Scientists leverage machine learning and data science to improve chickpea farming
Scientists in Israel have developed a machine learning (ML) tool that combines satellite imagery and weather data to monitor chickpea crop health. The system accurately estimates values such as the Leaf Area Index (LAI) and Leaf Water Potential (LWP) in commercial fields, to help farmers make smarter irrigation decisions and improve yields.

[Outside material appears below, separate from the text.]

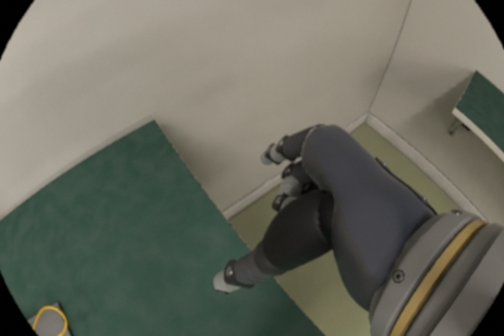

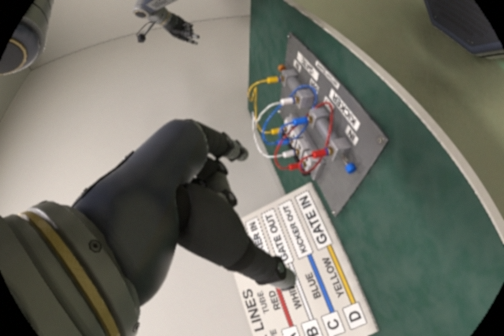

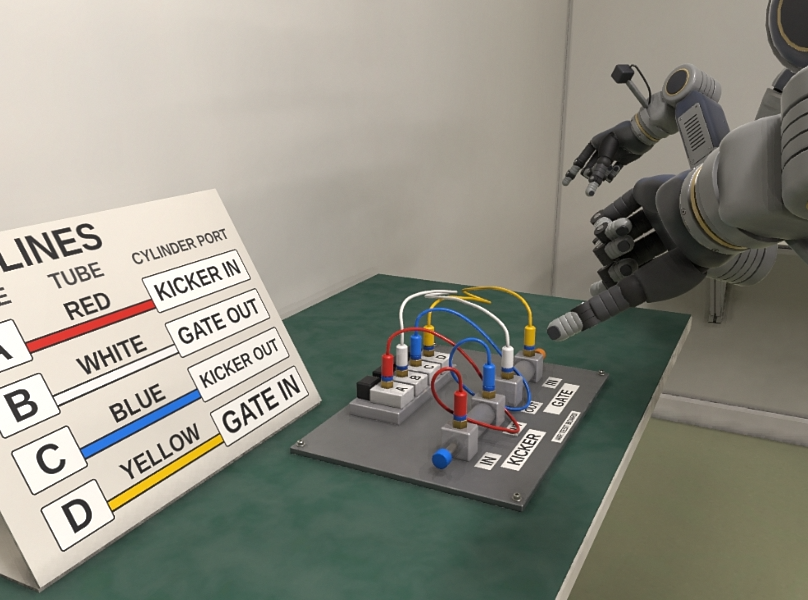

Machine learning is emerging as a key tool in the food industry, helping predict pre-harvest tomato quality and, when paired with methods like DNA barcoding, combat honey fraud.
The research, conducted by the Hebrew University of Jerusalem, integrated high-resolution Sentinel-2 satellite imagery with weather data to estimate key plant health indicators, such as LAI and LWP. These factors play a critical role in understanding canopy development and water stress in chickpea, a vital crop for semi-arid regions worldwide, note the researchers.
“The ML is used to estimate and validate chickpea traits, the estimated values with their spatial distribution support decision making that at this point in time are in the hands of the growers,” Omer Perach and Dr. Ittai Herrmann from the Faculty of Agriculture at Hebrew University, tell Food Ingredients First.
“Our goal was to create something that doesn’t just work in the lab but helps farmers in the field. With this system, we can offer growers spatial maps of plant development and water status across their entire field. This kind of information allows for more precise and timely irrigation,” adds Perach.
The study, published in the European Journal of Agronomy, combined data science with agronomy to test the machine learning models using a “leave-field-out” strategy. This strategy mimics real-world conditions where new fields have not previously been used to train the models, making the tool relevant and reliable for practical use.
Improving yields
The study states that the team’s machine learning models achieved high accuracy for estimating LAI and were able to distinguish between different levels of water stress, even under real-world variability across 17 commercial fields.
By combining plant growth maps with watering schedules, the researchers showed that farmers could anticipate what their crops need and boost their harvests.
“The response of chickpea plants to irrigation regimes can be observed from space,” says Herrmann. “What we’ve developed is a scalable way to detect within-field variability using free satellite data and standard weather station inputs. This helps transform intuition-based farming into data-driven management.”
The team faced various on field challenges during the study, Perach and Herrmann tells us. “ The data collection was a big challenge. In our models real field-measured values are used (hundreds of samples were acquired in commercial fields).”
The scientists expect the findings to lay the groundwork for integrating these models into platforms like Google Earth Engine, for global farmer access, including regions with limited technical infrastructure.
“Another paper is under review now for using more advanced tools in Google Earth Engine,” they tell us.
In the future, for the model to evolve for other crops, the scientists suggest that “data should be acquired, models should be developed.”
“The tool is freely available to use, it can help people make decisions based on more information than without using the tool. If there is a smartphone with reception the GEE tool can work,” Perach and Herrmann conclude.
The Hebrew University Intramural Research Fund, the Association of Field Crop Farmers in Israel, and the Chief Scientist of the Israeli Ministry of Agriculture and Food Security supported the research.